Chris Harman

 

Venezuela’s rich play with fire

(4 January 2003)


From Socialist Worker, No.1832, 4 January 2003.
Copied with thanks from the Socialist Worker Website.
Marked up by Einde O’Callaghan for the Marxists’ Internet Archive.


CARACAS, the capital of Venezuela, is a city divided along class lines. It is divided between the rich east central area and the western inner city area, which merges into the shanty towns around the city. Today the division is political as well as economic.

The inhabitants of the rich areas have been demonstrating for four weeks and trying to close down industry in what they misleadingly call a “strike”. Their aim is to provoke sections of the military into staging a coup against the president, Hugo Chavez. One of the demonstrators against Chavez summed up their class hatred for the poor:

“The worse they look, the more they are with Chavez,” he said. “I mean they do not have teeth.” The anti-Chavez protesters, he added, “are all nice looking people”.

There is also an element of crude racism. Venezuela’s upper classes are overwhelmingly from white European backgrounds. So, until Chavez was elected four years ago, have been all the country’s political leaders.

The working people and poor, 70 percent of the population, are of mixed indigenous, Afro-Caribbean and European ancestry. Chavez’s government has done little to challenge the obscene concentrations of wealth in the hands of the minority.

His few moves to do so have brought their wrath upon him. Four times in the last year the employers’ organisation and a corrupt right wing union leader, Carlos Ortega, have called for a general strike to get rid of him.

Each time they have conned fewer workers than before into joining it, despite having the enthusiastic support of all the newspapers and private TV channels. The great majority of workers ignored the most recent call, at the beginning of December.

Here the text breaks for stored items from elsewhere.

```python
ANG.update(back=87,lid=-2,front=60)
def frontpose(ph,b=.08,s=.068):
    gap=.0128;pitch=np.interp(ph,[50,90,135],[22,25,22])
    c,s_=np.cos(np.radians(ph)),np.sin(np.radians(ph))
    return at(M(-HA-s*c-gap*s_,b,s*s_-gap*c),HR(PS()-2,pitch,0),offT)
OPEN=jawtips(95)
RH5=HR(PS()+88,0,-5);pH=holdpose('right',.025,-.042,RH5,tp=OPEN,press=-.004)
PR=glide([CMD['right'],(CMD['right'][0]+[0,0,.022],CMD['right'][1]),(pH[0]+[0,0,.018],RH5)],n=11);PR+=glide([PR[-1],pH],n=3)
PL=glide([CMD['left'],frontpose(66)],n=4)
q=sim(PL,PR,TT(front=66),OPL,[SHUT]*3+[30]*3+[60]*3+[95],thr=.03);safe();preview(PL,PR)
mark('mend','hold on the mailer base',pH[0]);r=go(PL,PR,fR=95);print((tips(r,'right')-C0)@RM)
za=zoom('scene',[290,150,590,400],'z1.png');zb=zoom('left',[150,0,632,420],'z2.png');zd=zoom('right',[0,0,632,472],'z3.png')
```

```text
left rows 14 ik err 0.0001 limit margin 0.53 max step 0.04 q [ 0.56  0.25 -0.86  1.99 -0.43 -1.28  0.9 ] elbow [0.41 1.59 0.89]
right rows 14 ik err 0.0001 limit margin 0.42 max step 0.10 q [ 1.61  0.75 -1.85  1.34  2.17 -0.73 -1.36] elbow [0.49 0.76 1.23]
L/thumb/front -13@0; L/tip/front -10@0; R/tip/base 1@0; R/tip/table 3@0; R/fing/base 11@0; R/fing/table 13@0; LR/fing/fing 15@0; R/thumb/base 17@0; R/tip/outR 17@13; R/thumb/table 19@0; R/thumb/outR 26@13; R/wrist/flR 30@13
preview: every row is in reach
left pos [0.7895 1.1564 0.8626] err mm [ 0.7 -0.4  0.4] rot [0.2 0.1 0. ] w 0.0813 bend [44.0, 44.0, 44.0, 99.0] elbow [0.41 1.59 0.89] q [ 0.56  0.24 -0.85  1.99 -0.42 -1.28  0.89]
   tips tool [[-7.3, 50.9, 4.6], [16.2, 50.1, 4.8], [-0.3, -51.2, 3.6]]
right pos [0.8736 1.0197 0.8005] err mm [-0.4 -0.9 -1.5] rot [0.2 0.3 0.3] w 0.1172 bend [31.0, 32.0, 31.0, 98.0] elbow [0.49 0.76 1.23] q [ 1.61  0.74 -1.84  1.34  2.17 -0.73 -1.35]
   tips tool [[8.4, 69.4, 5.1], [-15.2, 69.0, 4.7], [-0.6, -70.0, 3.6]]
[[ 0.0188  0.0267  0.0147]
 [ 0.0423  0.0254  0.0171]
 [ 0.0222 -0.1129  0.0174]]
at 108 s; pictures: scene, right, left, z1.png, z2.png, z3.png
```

Where factories and shopping chains shut down it was because of action by the managers. In Caracas buses, the metro and taxis continued to operate as usual. In the poor areas life went on as normal. There was one industry the opposition could shut down – oil.

Venezuela is the world’s fifth biggest oil producer. Its industry was nationalised in the 1970s. This meant replacing foreign capitalists with a highly privileged elite of managers from the local ruling class.

The managerial elite has the support of many white collar workers and of the captains of the tankers that load oil for export at the country’s ports. This has enabled them to cripple supplies to other industries, despite the opposition of the manual workers’ union to the stoppage.

The US government is hoping that the opposition is successful. That would be a setback to the move to the left across Latin America. The US backed the coup that forced Chavez from office for three days in April. Two weeks ago it endorsed the opposition’s demand for immediate elections. Some people in the US State Department are wary of going further, and they retreated from such open intervention.

The class hatred of the rich for the poor in Venezuela is creating a new class consciousness among the poor. One of the anti-Chavez demonstrators said, “We are scared to go into the centre of Caracas. We used to go, but now you have to disguise yourself with shabbier clothes.”

Their hatred of Chavez has led Venezuela’s rich to play with the fire of revolt – a fire that could burn them.